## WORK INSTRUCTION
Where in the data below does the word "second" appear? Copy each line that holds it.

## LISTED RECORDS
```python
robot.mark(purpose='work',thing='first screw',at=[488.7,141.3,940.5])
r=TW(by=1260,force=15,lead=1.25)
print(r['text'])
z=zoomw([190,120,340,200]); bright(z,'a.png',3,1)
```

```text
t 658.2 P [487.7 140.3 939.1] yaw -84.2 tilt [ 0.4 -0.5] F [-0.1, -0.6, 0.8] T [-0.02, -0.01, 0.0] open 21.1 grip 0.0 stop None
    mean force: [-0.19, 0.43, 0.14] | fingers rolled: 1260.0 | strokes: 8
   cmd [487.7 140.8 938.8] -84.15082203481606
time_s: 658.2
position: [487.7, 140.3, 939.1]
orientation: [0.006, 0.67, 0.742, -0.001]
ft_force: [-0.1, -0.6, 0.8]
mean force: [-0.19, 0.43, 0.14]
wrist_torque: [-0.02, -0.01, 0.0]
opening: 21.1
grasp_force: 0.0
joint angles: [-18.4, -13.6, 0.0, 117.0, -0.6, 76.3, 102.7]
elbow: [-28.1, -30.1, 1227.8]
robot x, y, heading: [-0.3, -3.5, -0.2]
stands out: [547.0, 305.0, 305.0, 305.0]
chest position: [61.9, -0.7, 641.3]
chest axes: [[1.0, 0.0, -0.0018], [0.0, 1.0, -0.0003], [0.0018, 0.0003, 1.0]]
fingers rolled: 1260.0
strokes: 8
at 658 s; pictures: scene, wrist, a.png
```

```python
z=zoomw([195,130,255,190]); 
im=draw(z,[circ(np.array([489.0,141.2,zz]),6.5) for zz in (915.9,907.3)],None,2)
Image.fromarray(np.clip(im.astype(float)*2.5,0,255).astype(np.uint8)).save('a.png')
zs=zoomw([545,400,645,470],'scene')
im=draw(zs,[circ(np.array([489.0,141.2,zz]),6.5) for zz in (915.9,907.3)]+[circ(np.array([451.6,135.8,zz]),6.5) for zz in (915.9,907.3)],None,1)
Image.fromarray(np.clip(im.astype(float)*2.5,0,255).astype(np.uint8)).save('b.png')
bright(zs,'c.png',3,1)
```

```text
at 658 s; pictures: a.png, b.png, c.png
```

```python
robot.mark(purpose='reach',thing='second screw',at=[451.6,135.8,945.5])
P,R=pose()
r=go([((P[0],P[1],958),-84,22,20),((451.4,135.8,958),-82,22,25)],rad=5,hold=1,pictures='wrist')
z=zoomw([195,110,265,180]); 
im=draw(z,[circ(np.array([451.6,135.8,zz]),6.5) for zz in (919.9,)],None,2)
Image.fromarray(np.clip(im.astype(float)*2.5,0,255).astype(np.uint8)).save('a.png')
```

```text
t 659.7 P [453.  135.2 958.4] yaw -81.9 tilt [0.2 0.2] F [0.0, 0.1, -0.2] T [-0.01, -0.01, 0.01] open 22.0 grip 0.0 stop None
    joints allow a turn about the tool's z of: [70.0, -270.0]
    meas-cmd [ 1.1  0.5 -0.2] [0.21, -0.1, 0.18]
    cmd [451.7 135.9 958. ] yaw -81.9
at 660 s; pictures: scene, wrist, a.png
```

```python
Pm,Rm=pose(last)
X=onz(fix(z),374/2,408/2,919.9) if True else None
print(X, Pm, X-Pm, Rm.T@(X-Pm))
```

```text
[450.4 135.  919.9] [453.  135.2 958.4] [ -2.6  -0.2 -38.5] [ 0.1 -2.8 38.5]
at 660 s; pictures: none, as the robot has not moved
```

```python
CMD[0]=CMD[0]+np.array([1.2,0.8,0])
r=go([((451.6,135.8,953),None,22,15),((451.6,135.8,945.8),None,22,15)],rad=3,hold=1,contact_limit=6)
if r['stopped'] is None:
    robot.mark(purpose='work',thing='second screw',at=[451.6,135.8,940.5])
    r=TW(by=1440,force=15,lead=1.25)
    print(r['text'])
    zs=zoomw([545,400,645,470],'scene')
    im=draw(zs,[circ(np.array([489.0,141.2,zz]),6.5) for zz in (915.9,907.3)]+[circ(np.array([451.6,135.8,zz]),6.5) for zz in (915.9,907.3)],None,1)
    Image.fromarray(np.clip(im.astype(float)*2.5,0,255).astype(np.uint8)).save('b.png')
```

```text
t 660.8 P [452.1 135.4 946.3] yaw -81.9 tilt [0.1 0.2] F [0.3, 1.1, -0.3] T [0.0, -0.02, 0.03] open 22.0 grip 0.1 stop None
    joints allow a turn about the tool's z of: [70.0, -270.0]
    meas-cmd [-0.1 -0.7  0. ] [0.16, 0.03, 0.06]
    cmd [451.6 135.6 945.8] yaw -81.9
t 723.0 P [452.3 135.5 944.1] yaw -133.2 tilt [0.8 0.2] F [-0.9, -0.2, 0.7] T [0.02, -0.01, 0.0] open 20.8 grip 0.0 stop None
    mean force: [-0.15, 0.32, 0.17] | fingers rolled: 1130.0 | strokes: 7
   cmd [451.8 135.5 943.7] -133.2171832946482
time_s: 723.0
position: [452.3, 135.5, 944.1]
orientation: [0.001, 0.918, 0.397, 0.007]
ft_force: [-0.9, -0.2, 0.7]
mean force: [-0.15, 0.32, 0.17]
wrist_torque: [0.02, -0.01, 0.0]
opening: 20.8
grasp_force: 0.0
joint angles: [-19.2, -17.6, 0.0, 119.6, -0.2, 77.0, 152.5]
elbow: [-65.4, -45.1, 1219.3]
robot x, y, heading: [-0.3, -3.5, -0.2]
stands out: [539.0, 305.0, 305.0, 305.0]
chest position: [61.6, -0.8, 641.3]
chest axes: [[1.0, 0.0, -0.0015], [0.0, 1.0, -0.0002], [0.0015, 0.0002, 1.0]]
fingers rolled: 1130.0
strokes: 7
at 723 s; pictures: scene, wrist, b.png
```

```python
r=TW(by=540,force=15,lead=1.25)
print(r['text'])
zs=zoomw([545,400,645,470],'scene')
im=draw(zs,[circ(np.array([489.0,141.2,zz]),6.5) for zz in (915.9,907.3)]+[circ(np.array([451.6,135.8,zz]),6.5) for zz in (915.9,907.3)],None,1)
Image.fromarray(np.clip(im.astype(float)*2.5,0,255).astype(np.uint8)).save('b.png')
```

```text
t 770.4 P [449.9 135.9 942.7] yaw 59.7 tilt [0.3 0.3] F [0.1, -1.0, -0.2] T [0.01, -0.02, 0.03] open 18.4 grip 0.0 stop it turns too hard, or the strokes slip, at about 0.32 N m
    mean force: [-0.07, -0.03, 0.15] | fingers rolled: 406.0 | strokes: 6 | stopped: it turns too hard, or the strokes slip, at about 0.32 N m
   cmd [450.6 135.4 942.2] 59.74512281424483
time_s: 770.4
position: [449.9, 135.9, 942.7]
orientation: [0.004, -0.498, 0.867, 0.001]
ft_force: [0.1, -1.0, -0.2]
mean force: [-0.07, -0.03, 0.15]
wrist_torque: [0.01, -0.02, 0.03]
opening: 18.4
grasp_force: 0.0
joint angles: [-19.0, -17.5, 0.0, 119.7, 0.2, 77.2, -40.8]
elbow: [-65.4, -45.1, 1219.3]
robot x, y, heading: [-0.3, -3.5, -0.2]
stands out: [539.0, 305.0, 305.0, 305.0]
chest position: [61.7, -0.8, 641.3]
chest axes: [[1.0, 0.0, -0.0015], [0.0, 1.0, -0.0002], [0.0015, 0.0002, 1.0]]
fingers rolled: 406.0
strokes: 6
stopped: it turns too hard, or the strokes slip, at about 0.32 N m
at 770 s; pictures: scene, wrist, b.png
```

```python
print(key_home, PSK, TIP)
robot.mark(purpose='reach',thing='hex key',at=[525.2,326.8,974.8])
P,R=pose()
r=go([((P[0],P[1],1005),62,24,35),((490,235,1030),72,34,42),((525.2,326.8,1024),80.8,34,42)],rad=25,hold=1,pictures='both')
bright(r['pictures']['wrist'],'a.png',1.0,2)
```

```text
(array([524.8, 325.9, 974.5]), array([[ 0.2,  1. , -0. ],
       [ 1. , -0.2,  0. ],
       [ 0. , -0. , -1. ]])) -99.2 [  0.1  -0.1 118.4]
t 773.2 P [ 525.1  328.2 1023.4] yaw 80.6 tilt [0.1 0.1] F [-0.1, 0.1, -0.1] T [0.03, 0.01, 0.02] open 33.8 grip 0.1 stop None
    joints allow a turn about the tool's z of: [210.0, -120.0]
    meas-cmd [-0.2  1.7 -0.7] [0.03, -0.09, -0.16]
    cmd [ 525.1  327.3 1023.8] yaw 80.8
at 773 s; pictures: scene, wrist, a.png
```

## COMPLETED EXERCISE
robot.mark(purpose='reach',thing='second screw',at=[451.6,135.8,945.5])
    robot.mark(purpose='work',thing='second screw',at=[451.6,135.8,940.5])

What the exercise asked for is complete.